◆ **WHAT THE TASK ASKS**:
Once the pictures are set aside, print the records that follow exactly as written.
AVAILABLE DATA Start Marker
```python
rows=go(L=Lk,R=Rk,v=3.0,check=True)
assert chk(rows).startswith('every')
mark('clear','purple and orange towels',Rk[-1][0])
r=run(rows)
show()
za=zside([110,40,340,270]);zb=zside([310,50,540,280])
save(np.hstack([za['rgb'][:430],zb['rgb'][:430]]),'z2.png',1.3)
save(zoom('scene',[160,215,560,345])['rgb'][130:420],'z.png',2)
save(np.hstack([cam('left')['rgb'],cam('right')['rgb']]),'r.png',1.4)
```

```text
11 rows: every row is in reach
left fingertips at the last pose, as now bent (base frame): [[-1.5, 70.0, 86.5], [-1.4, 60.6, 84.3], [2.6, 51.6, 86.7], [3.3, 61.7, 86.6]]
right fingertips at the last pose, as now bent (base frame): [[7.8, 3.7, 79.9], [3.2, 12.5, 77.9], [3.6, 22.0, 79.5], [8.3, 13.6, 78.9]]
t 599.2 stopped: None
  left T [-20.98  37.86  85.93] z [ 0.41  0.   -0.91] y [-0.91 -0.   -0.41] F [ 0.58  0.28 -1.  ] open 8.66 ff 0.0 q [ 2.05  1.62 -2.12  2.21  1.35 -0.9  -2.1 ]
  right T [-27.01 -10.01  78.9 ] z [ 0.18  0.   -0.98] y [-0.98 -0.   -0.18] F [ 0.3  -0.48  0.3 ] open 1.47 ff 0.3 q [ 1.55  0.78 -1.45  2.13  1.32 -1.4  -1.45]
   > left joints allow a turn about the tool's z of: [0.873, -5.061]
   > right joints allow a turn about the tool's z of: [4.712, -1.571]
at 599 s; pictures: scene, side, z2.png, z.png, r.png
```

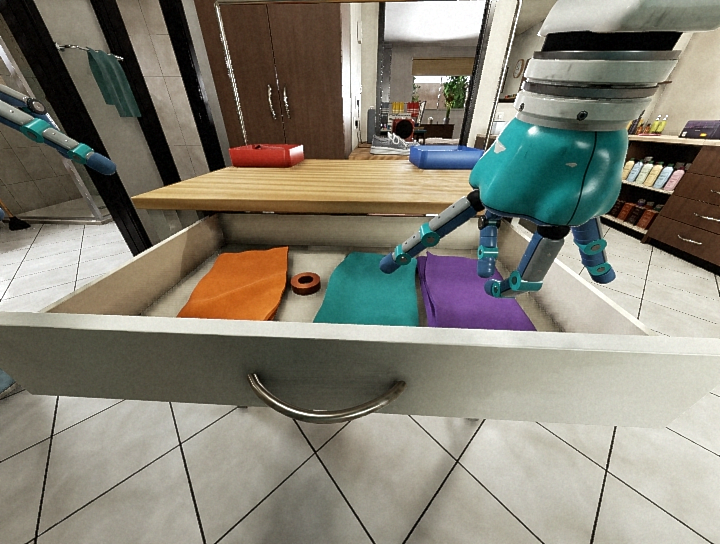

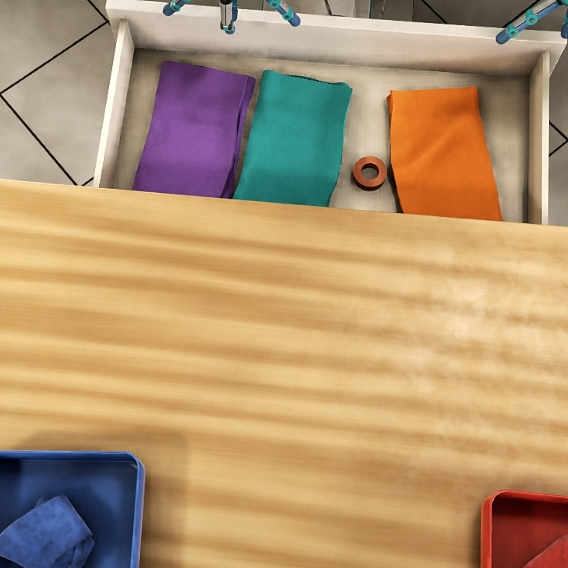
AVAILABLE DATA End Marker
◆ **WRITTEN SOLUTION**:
```python
rows=go(L=Lk,R=Rk,v=3.0,check=True)
assert chk(rows).startswith('every')
mark('clear','purple and orange towels',Rk[-1][0])
r=run(rows)
show()
za=zside([110,40,340,270]);zb=zside([310,50,540,280])
save(np.hstack([za['rgb'][:430],zb['rgb'][:430]]),'z2.png',1.3)
save(zoom('scene',[160,215,560,345])['rgb'][130:420],'z.png',2)
save(np.hstack([cam('left')['rgb'],cam('right')['rgb']]),'r.png',1.4)
```

```text
11 rows: every row is in reach
left fingertips at the last pose, as now bent (base frame): [[-1.5, 70.0, 86.5], [-1.4, 60.6, 84.3], [2.6, 51.6, 86.7], [3.3, 61.7, 86.6]]
right fingertips at the last pose, as now bent (base frame): [[7.8, 3.7, 79.9], [3.2, 12.5, 77.9], [3.6, 22.0, 79.5], [8.3, 13.6, 78.9]]
t 599.2 stopped: None
  left T [-20.98  37.86  85.93] z [ 0.41  0.   -0.91] y [-0.91 -0.   -0.41] F [ 0.58  0.28 -1.  ] open 8.66 ff 0.0 q [ 2.05  1.62 -2.12  2.21  1.35 -0.9  -2.1 ]
  right T [-27.01 -10.01  78.9 ] z [ 0.18  0.   -0.98] y [-0.98 -0.   -0.18] F [ 0.3  -0.48  0.3 ] open 1.47 ff 0.3 q [ 1.55  0.78 -1.45  2.13  1.32 -1.4  -1.45]
   > left joints allow a turn about the tool's z of: [0.873, -5.061]
   > right joints allow a turn about the tool's z of: [4.712, -1.571]
at 599 s; pictures: scene, side, z2.png, z.png, r.png
```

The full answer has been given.